NYFF2
Tonight’s movie was Silent Light, a film that i decided to see on premise alone: the patriarch of a Mennonite family begins an extramarital affair and slowly becomes convinced that the ‘other woman’ is part of God’s will. That glib sentence sells this breathtaking film way short, and I’ll fumble forward for meaning and express one huge reservation after the cut.
I was in love with this movie before its masterful opening shot was over. We’re treated to a long sunrise on a Mexican countryside, a shot that lingers for close to seven minutes before we begin the action proper.

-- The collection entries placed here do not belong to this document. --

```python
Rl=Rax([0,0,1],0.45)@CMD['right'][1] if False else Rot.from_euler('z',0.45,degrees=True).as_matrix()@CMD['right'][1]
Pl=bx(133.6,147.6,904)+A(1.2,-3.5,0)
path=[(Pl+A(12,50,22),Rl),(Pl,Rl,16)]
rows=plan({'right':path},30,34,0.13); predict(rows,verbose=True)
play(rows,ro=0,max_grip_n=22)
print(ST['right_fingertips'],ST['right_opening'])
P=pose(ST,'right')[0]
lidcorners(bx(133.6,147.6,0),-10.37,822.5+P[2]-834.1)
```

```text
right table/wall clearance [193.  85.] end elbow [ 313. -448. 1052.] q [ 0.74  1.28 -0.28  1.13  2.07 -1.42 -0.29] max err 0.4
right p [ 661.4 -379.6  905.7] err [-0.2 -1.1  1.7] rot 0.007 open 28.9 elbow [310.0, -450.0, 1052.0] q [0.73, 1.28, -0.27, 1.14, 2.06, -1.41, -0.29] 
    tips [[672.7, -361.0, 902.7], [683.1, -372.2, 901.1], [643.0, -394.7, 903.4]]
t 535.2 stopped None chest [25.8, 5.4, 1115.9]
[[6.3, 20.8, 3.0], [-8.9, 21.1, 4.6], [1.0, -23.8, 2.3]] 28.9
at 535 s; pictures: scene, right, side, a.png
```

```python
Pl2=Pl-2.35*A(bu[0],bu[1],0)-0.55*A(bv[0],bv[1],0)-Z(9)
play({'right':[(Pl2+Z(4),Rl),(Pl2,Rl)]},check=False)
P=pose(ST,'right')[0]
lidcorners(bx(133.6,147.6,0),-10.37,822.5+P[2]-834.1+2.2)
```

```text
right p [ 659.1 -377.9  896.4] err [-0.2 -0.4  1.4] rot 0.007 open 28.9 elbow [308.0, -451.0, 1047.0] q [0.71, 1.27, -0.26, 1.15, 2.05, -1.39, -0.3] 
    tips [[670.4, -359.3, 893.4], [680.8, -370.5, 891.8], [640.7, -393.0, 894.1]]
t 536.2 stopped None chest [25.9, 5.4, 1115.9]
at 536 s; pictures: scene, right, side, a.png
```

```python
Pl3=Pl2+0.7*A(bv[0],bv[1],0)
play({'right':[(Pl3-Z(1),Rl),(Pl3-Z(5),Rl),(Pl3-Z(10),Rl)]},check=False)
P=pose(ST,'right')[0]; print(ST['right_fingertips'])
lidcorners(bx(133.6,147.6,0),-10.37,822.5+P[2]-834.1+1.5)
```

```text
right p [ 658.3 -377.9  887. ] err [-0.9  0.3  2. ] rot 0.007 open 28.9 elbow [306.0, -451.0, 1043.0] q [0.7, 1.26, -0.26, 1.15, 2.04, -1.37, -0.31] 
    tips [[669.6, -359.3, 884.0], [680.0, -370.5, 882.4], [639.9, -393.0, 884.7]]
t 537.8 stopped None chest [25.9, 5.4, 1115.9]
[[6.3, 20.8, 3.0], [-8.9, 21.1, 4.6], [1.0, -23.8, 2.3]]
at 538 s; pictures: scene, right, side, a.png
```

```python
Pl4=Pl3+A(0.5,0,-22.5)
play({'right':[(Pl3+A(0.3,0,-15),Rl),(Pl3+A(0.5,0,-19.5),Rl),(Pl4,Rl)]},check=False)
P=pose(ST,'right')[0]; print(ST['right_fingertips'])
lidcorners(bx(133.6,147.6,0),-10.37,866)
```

And even then, “action” is the wrong word. The film is gorgeously lethargic, holding silences for eternities, reducing paragraphs of emotion to a handful words, dedicating whole scenes to following a car as it drives down a deserted country road. Carlos Reygadas flair for images is flat-out astonishing — the composition of most of these shots is breathtaking. I could watch this guy crawl a camera across wheat fields for six hours. Even when we’re doing nothing more than watching a child’s silent face, it’s absolutely transfixing.
Because it’s so methodically paced, when true wrenching human emotion finally does surface — in the middle of a rainstorm, no less — it’s devastating, a final awful payoff for two hours of watching silent agony build and build and build. The film is even-handed and almost ruthlessly naturalistic, its slowness generating an aura of solemnity that — fittingly enough — feels downright religious.
Which is why the film’s final minutes were such a total fucking drag to me. It’s possible I’m being a clod by interpreting literally the One Big Thing that happens at the end of the film, but there’s nothing that precedes it that implies I should do otherwise. It rang incredibly false to me, a kind of Lars Von Trier Big Statement that was out of step with the rest of the movie’s quiet determinsim. It was like I’d spent two hours lovingly consuming a piece of angel food cake only to discover the middle was full of mayonnaise.
Someone, tell me I’m wrong! If only the director had been available for a Q&A I hadn’t been so goddamned hungry that I skipped the Q&A, I could have asked Reygadas about this myself.
Posted: October 2nd, 2007 under film.